Saturday, September 06, 2014
"Not a New Dress " - 09/04/14 - Ezekiel 24-27
Again, you'll be an example for them. And they'll recognize that I am God." (24:27)
Isn't it exciting to know He uses us again and again.
You will be, not might - will be - an example for Him.
I am so very thankful for all the prayers, words of encouragement. For His Love coming through so many. The next two days, as we bury my Uncle Jim, will be difficult and I don't need to make it harder by making this all about me. It doesn't matter what outfit I will be wearing.
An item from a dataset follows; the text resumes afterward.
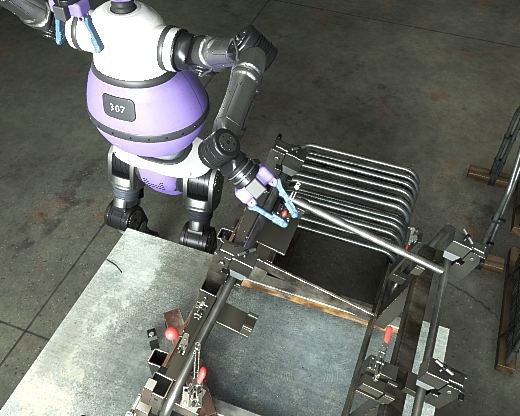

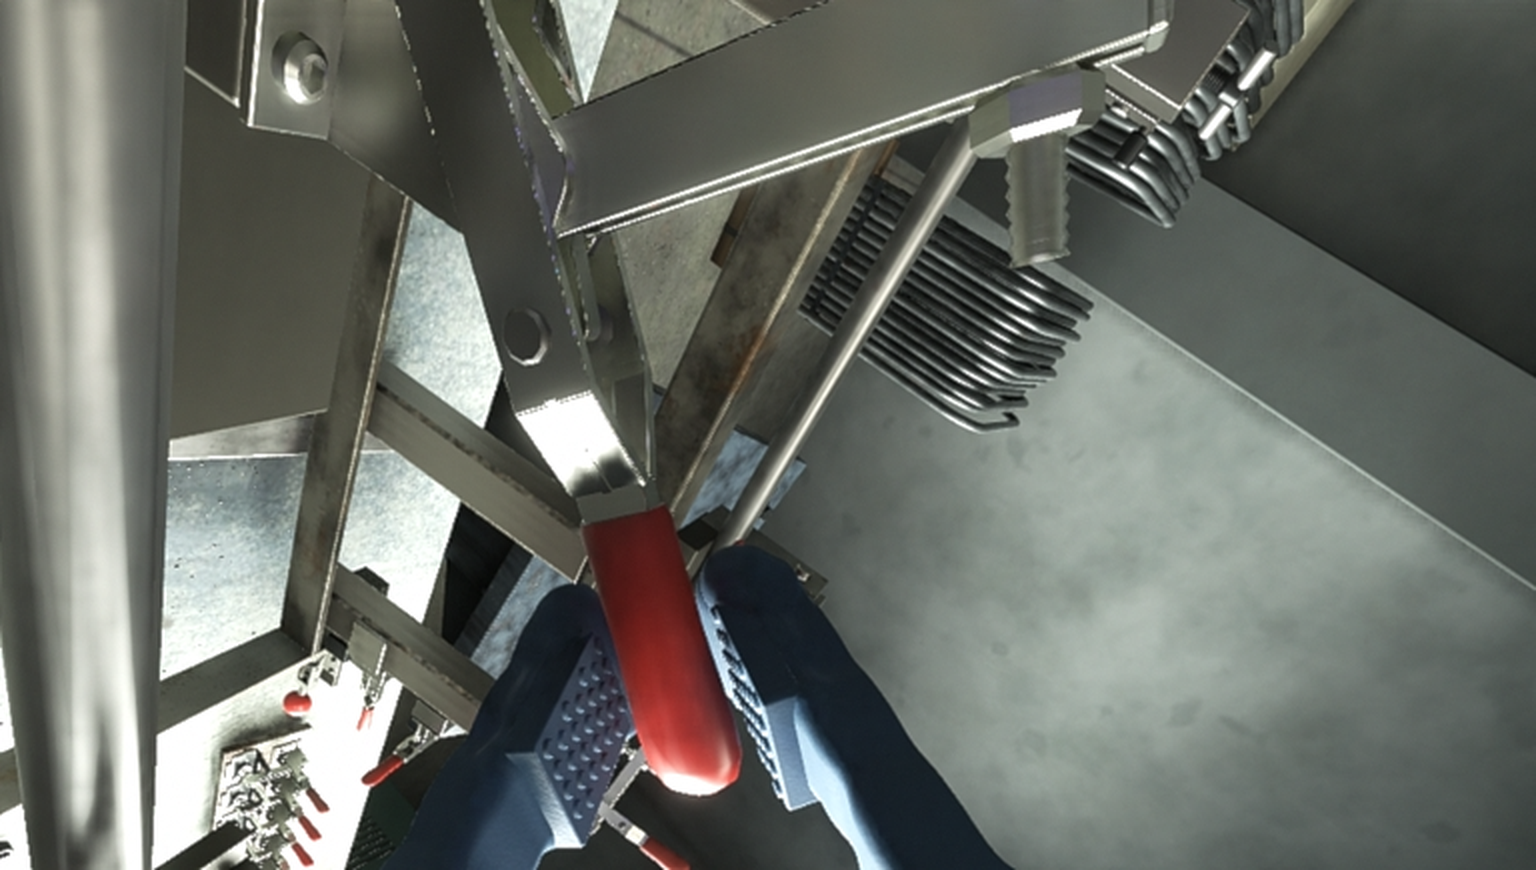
It matters who I am wearing.
Knowing I am going to be around those I am estranged from has been promoting a vicious battle these past few days. Trying not to yield to "what if" scenarios and focus on being more like Christ. Trying not to replay over and over words that have been spoken to and about me and filling my head instead with His Words. Obsessing instead on His Truths.
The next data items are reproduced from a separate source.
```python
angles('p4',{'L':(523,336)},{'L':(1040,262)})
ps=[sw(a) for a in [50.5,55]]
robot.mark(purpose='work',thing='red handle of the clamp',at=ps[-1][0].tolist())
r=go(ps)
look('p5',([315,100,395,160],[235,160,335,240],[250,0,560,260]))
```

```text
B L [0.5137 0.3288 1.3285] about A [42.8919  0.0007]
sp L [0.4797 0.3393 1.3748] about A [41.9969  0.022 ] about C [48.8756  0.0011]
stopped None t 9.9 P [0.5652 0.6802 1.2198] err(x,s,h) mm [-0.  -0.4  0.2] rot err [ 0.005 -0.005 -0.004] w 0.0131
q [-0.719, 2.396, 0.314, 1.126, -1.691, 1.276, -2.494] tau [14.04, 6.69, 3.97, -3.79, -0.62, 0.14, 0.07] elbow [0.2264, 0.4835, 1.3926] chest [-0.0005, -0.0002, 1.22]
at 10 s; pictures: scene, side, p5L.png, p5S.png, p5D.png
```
Praying I will be strong "in" my ABBA and He will shine through the darkness. My heart breaks, not only for the passing of my Uncle Jim, but also for the state of where the family He placed me in is at. I am fighting the urge to allow fear and doubt to creep in, focusing on squeezing into an outfit and all the other worldly matters, instead of Him.
I know He has prepared me for any situation, for His timing is perfect. I am praying today and tomorrow I will not be there - only a vessel for Him.
And in His perfect timing, this is the devotional He blessed me with this morning. Yet another fortification, as He has been doing each and every day for the past week.
He knows me so. And loves me so. He knows what I need.
And it isn't a new dress. It is more of Him. His Word.